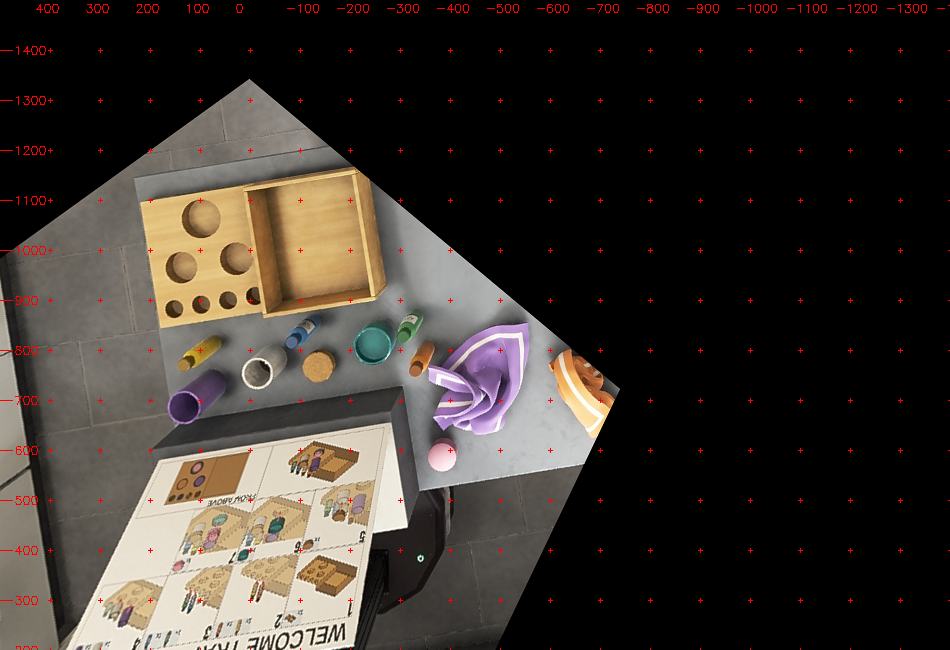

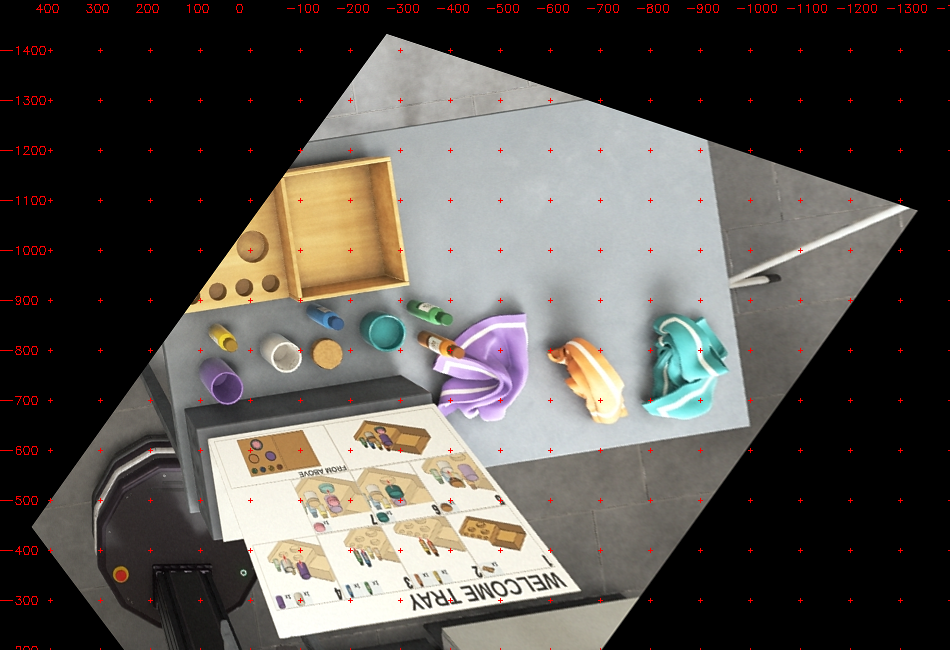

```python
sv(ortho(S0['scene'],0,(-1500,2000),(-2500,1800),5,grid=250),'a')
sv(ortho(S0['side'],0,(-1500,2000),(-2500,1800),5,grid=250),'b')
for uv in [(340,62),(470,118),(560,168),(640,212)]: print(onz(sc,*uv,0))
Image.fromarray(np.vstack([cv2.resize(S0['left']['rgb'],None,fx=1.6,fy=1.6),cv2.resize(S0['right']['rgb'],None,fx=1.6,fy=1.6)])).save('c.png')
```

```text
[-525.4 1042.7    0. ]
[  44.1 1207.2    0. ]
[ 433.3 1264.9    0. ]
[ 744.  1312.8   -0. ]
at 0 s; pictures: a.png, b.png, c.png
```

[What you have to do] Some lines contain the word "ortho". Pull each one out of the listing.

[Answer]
sv(ortho(S0['scene'],0,(-1500,2000),(-2500,1800),5,grid=250),'a')
sv(ortho(S0['side'],0,(-1500,2000),(-2500,1800),5,grid=250),'b')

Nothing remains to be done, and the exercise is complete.